Probably a daft question but I'm looking at using vagrant to automate bring up of machines created using ansible scripts. I've hit an issue in that the existing playbook uses two play calls. One to the account that already exists, so in this case vagrant and that all works. However the first playbook creates a user called "ansible_user" and then the second playbook call then uses -u ansible_user to indicate that the playbook is run as that new user.

What I've found is that in the second case with vagrant the playbook is still run as the vagrant user.
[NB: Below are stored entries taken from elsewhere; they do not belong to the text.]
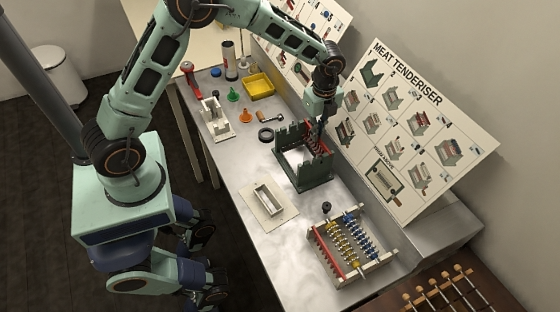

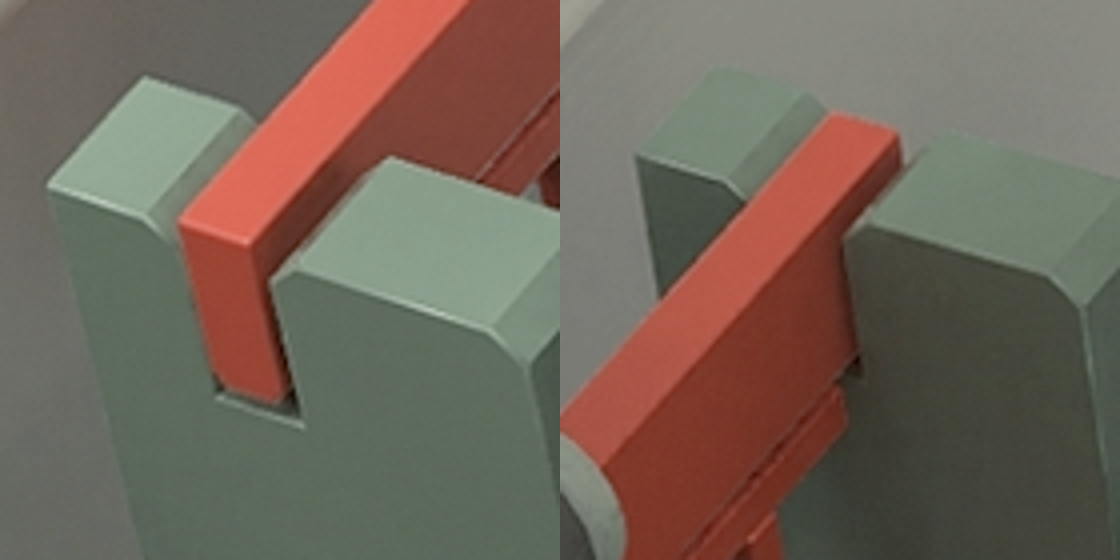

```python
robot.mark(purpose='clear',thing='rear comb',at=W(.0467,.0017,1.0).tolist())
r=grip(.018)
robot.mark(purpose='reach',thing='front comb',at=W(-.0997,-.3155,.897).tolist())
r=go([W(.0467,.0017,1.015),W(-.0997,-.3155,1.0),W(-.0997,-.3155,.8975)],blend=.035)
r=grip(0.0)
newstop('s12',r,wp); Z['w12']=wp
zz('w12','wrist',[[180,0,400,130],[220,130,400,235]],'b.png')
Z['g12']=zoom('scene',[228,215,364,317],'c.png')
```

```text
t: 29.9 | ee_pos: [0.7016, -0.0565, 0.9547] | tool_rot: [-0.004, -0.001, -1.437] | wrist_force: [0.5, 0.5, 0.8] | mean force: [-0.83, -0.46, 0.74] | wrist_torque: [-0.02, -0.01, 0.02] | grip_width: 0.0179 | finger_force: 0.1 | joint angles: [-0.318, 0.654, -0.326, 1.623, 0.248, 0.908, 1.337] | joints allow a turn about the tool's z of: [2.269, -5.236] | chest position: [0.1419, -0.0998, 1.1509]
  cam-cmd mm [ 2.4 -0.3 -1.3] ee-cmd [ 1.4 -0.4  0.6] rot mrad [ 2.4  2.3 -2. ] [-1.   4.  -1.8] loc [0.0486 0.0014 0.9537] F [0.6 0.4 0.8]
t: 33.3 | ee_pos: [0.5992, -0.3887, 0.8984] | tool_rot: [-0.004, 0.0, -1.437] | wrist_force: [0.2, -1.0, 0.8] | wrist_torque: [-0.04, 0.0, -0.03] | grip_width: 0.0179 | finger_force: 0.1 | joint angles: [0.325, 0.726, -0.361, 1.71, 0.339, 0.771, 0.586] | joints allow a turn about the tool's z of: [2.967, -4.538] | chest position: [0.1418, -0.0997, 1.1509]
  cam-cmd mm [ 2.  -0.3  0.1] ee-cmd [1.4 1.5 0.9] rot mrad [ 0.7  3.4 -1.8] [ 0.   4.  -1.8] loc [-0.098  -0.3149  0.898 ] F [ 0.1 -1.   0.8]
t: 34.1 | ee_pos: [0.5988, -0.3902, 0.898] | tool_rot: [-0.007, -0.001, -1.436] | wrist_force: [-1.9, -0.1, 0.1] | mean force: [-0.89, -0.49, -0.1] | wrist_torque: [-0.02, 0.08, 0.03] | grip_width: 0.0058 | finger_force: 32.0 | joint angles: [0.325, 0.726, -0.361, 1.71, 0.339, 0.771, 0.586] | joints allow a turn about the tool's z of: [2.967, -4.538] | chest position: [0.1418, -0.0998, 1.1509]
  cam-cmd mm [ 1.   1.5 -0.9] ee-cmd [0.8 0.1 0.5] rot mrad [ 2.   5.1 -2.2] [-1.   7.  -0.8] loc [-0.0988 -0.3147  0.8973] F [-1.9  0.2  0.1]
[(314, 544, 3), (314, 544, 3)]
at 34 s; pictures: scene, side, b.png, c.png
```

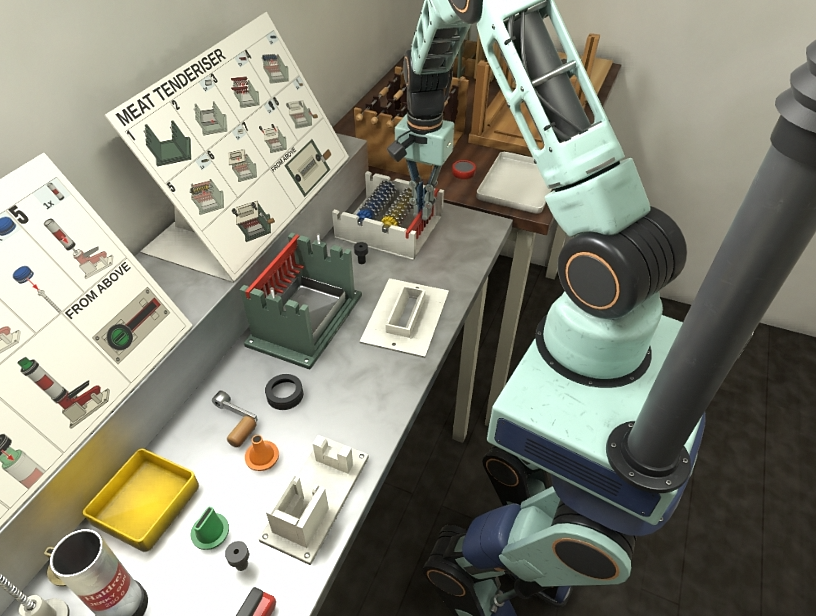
Even though in the output I can see that the added -u ansible_user can be seen it seems that under Vagrant it has no effect.

So what I have for the playbook provisioning in my VagrantFile is the following

config.vm.provision "demotest1", type: "ansible" do |ansible|                                                                                      
    ansible.verbose = "vvv"                                                                                                                       
    ansible.playbook = "demo.yml"                                                                                                           
    ansible.raw_arguments = ["-e '@overridden_variables.json'", "-u ansible_user"]                                                                                                    
    ansible.raw_ssh_args = ['-o ForwardAgent=yes','-o ControlMaster=auto','-o ControlPersist=5m']
end

But I can see that with the verbose on there is an attempt to create a file in /home/ansible_user not as ansible_user which I have indicated but as vagrant which fails due to permission issues.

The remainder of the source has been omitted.